My initial response to the email was a scientific knowing. Hey, I recognize that! I believe that is true for me. Do you feel the coldness of that? No, the email is making a profound comment here about the trueness and vastness and completely overcoming enormity of God’s love for you, and you, and you. (Yes, you!) He, God, is the Father who lost His sheep, His coin, His beloved prodigal child (Luke 15). He is the God, Father, who goes in search of the least of these, the insignificant, the shamed, the unworthy. He doesn’t just wait for them to return; He is actively seeking. And He is the God, Father, running out to greet, throwing the impromptu party, celebrating with joy. He is the God of emotion and knowing that He is running after me when I turn my back (just ask me about the dryness of inspiration this week as I’ve fought against writing this!)… I’m speechless. You may have heard before that God would have sent Jesus to die for your sins even if you were the only person here. You may have heard it. But have you really HEARD it?

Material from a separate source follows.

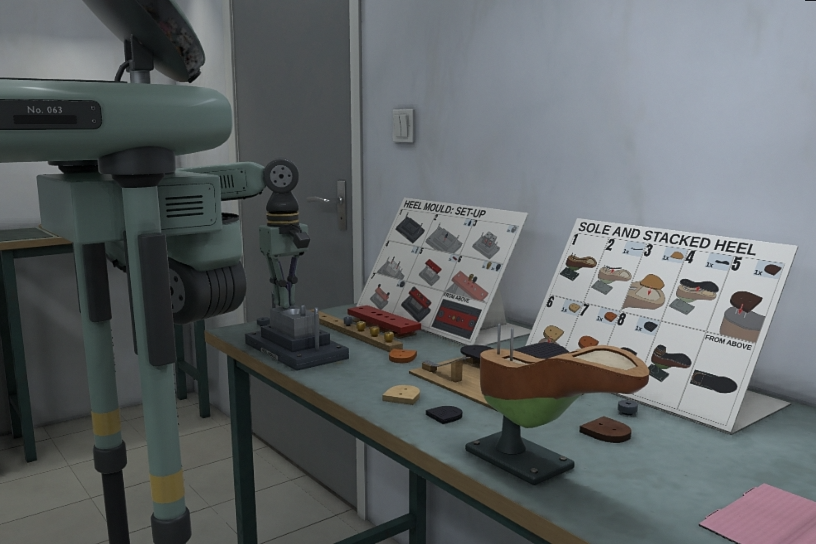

Valentine’s Day is around the corner. We’ll spend a lot of time talking about love between now and then… picking out cards that adequately spell out our varying degrees of love for those around us. It may be a cheeky conversation heart exchange between school kids or a paper superhero comic card between best friends. It may be a handmade creation perfect for a parent, grandparent, or special teacher. It may be a card or a bouquet of flowers or even a canister of tea (www.compassiontea.com has the best one!) given to your sweetheart of 2 or 25 years. But, none of these Valentine’s matches the one the Father gave when He gave us His Son.